Dados los antecedentes mencionados, creo que podemos llegar a formular una pequeña hipótesis sobre el modo en que han operado las influencias en Chile. Partamos por la angustia: ¿a qué ese temor de dejarse afectar, de dejarse influenciar? ¿A qué viene esa curiosa y enfermiza pretensión de pureza y originalidad? Algo ya dijimos, al mencionar la dinámica de camarillas tan propia de nuestra literatura. Si aceptamos, con Freud, que el complejo de Edipo constituye un buen modelo para analizar la génesis de la cultura, podemos ligar fácilmente esta suerte de angustia creativa con la posición que los escritores tienen en tanto que creadores de cultura en nuestro país. Angustia por matar al padre pero también angustia por el padre ausente. Angustia por salir del clan pero también angustia por no poder vivir sin él. Angustia por disputar con los hermanos la soberanía sexual sobre la literatura pero también angustia porque sin el clan no se puede ejercer esa soberanía. Las constricciones materiales y culturales que la aristocracia económica chilena, dueña de los medios de producción y difusión de la literatura, ha ejercido sobre ella hacen que este fenómeno se vuelva todavía peor: angustia del león que camina en su jaula y no puede ejercer toda su potencia pero que es soberano en el zoológico y centro de las miradas de los distraidos visitantes. Impotente soberano, la influencia que puede tener queda reducida a su belleza seminal y estéril. Su potente deseo por procrear y destruir la vida, queda depositado tras los barrotes de mármol con que la aristocracia erige su panteón. Hasta que envejezca, se afee y muera en la pobreza, mientras los agentes culturales arrojan otra bestia dentro de la jaula.

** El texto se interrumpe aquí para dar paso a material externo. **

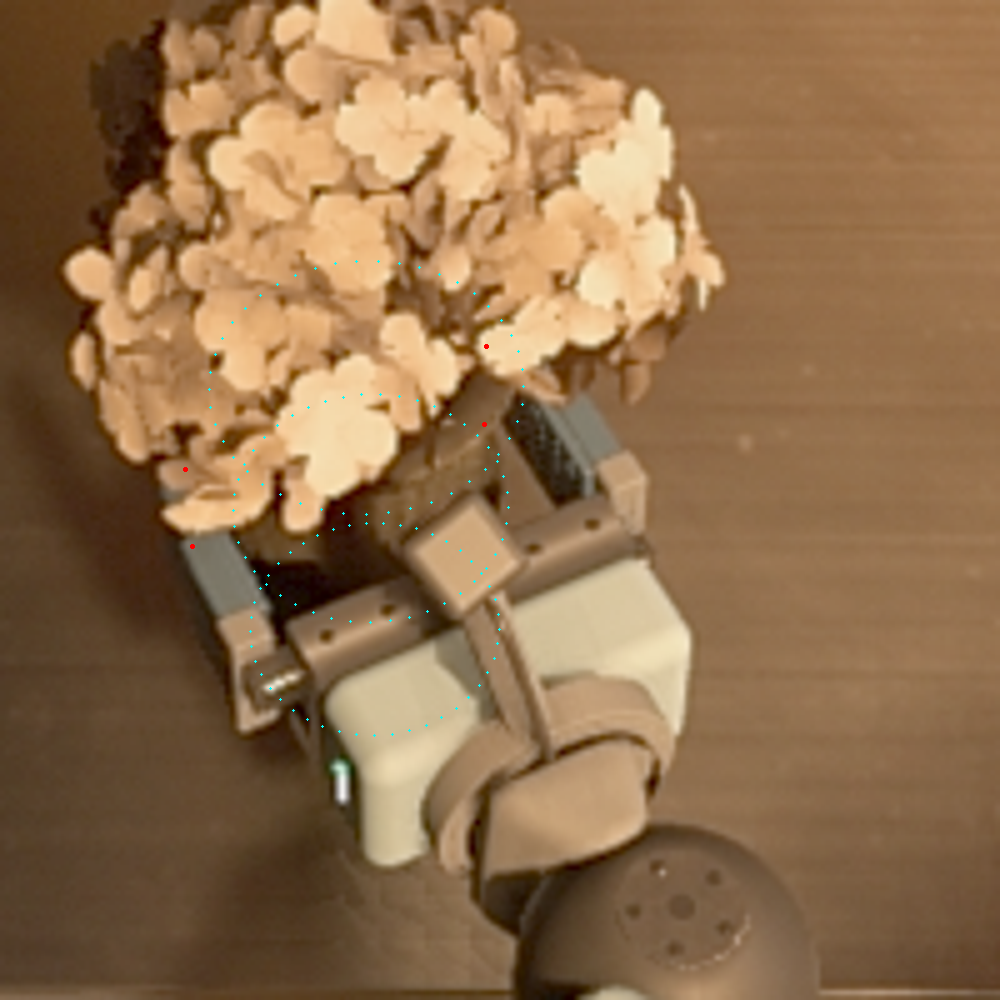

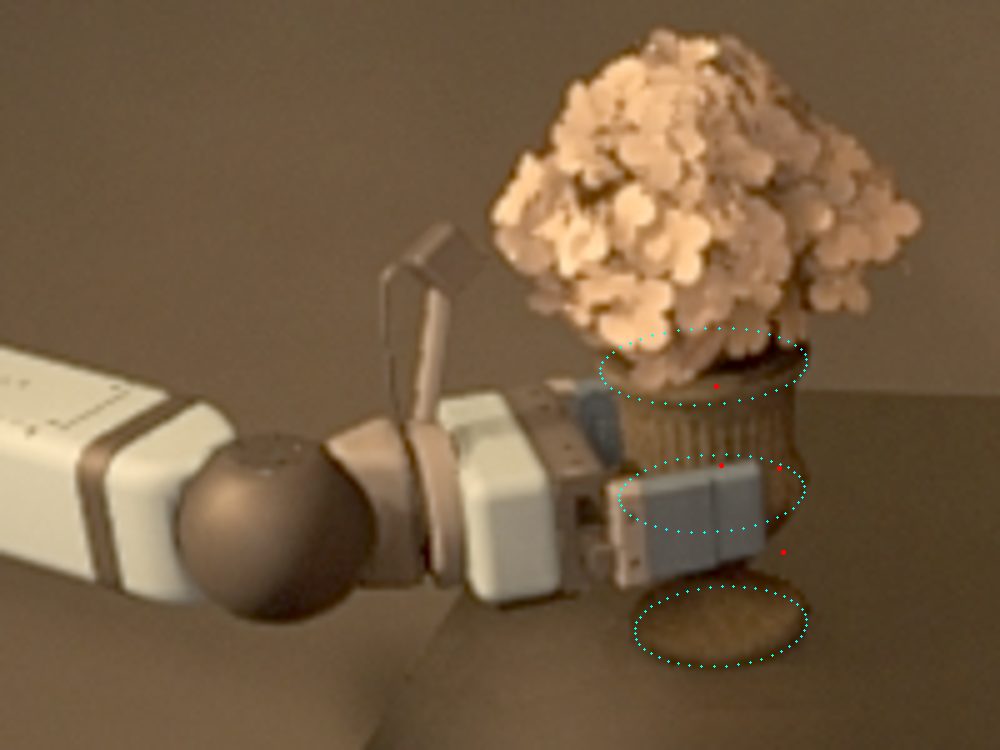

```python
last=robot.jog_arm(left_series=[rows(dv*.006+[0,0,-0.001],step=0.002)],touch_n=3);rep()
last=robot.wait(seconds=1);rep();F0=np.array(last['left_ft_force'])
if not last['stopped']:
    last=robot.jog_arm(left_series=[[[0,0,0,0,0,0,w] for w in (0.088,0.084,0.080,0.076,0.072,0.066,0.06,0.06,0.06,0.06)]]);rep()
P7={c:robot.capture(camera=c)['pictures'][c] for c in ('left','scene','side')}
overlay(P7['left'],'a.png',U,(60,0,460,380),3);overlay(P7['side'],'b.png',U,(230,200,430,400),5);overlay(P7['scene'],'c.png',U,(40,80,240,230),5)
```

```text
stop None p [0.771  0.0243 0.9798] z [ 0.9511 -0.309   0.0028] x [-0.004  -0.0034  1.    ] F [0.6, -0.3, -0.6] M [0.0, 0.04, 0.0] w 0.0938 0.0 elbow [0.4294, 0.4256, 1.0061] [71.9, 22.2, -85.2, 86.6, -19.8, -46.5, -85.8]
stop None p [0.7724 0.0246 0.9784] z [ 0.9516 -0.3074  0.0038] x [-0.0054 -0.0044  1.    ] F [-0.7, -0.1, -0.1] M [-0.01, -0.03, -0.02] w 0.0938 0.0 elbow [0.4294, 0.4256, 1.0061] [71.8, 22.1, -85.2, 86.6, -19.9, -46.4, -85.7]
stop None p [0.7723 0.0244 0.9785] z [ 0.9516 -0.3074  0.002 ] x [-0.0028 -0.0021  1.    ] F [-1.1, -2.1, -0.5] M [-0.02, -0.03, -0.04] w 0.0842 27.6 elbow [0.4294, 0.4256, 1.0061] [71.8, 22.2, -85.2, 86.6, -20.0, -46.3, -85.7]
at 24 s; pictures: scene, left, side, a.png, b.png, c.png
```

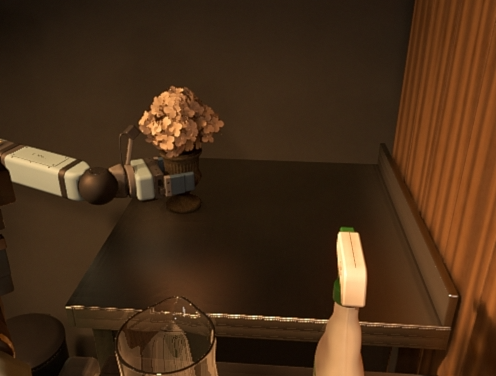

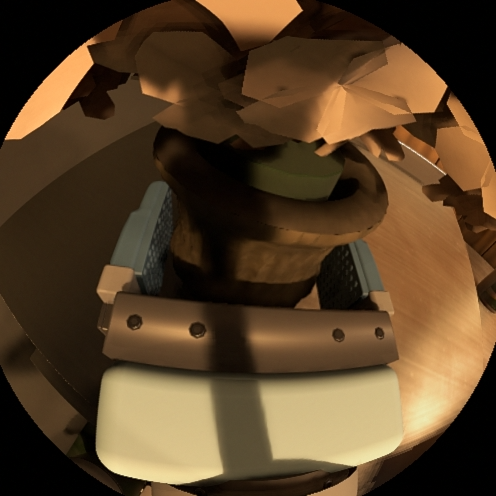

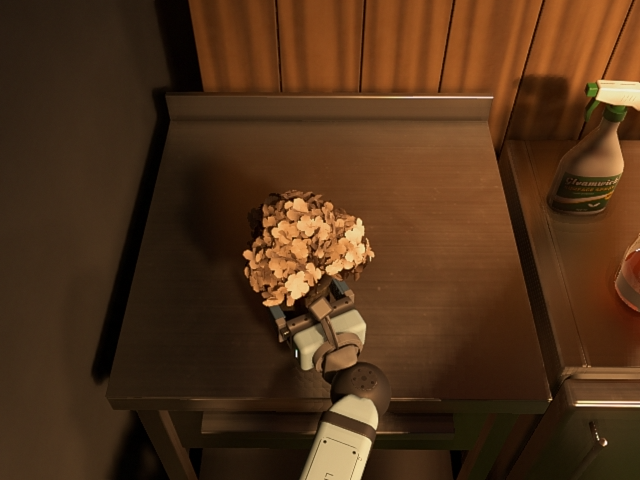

Como indicaba, podemos situarnos hoy ante otro modo de pensar las influencias. La nueva posición de la poesía involucra no sólo redefinir la relación que ella pueda todavía tener con el público sino que también reevaluar su vínculo con la tradición. Sugiero que pensemos a las obras mayores como una gama de recursos estéticos a libre disposición, y que nuestro compromiso y nuestra fidelidad no se deban a la línea de pensamiento trazada por ninguno de los maestros. Por otra parte, sugiero que dejemos atrás la noción de que al interior de la poesía chilena deba existir alguna voz dominante marcando la pauta. Finalmente, sugiero que dejemos atrás la peligrosa noción de poesía chilena. La territorialidad de nuestra poesía nunca ha estado sujeta a los límites tan queridos por nuestros débiles juristas y nuestro conmovedor sistema judicial. De hecho, grandes textos de la poesía chilena han sido escritos fuera de Chile y no necesariamente por lo que hubiera en ellos de chilenidad. En ese sentido, quizá la más peligrosa de las influencias heredada por nosotros haya sido aquella que se empeñara en rastrear a través de los textos de los grandes poetas una idea de nación. Tras abrir la ventana al mundo, quizá pueda romperse la asociación de angustia e influencias, y quizá las influencias dejen de ser un problema psicológico de enfermos, huachos y delatores, para convertirse en un tema de debate público, donde verdaderamente se juegue nuestra identidad y nuestra individualidad como escritores.